Lei Huang, Fang-Dong Geng, Jing-Jing Fan, Cheng Xue, Xiao-Yan Zhang, Ju-Qing Kang, Jian-Qiang Zhang, and Yi Ren*

College of Life Science, Shaanxi Normal University, Xi'an 710119, China

Keywords: Aquilegia ecalcarata; A. oxysepala var. kansuensis; A. rockii; A. yabeana; evolutionary history; genetic diversity

Abstract:

The genus Aquilegia is emerging as the new model system for plant development, ecology, and evolution studies. Previous research showed that pollinator shift might drive the diversification of North American Aquilegia species, and natural selection on the length of petal nectar spur might play a crucial role. In this genus, A. ecalcarata Maxim. is the only taxon that has lost nectar spurs. Previous phylogenetic results indicated that A. ecalcarata, A. yabeana Kitag., A. oxysepala var. kansuensis Bruhl., and A. rockii Munz comprised a monophyletic group. However, their pattern of genetic diversity remains unknown. In addition, little is known about the evolutionary relationship among the four species on the population level.
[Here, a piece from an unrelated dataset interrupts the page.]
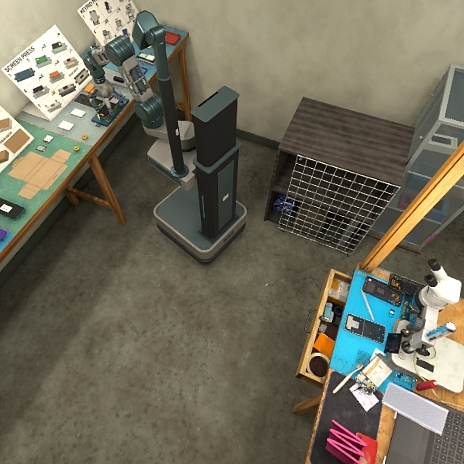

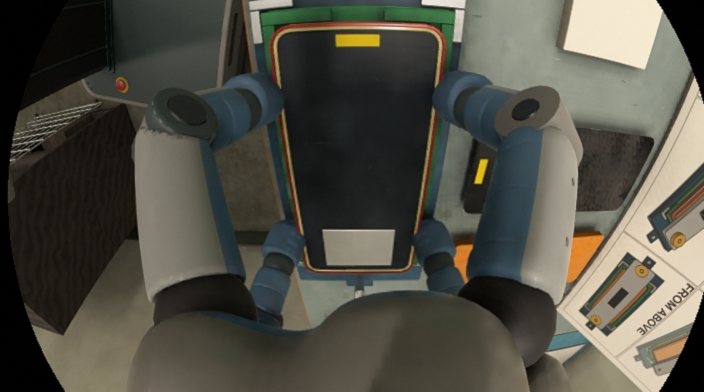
We carried out a population genetics study with 21 representative populations based on 10 single-copy nuclear gene fragments and found that: (i) A. yabeana conserved the highest genetic diversity (both πsil and θsil) and A. oxysepala var. kansuensis had the lowest level; (ii) A. ecalcarata split into two groups, with one population clustered with A. rockii and the other five populations clustered with A. oxysepala var. kansuensis; and (iii) the allele frequency spectrum showed an excess of low frequency alleles in all four species, implying that they may undergo the mutation-drift equilibrium. Our findings provide the first investigation of genetic diversity and evolutionary relationships in A. yabeana, A. oxysepala var. kansuensis, A. rockii, and A. ecalcarata. They lay the foundation for future evolutionary studies, such as speciation mediated by pollinators.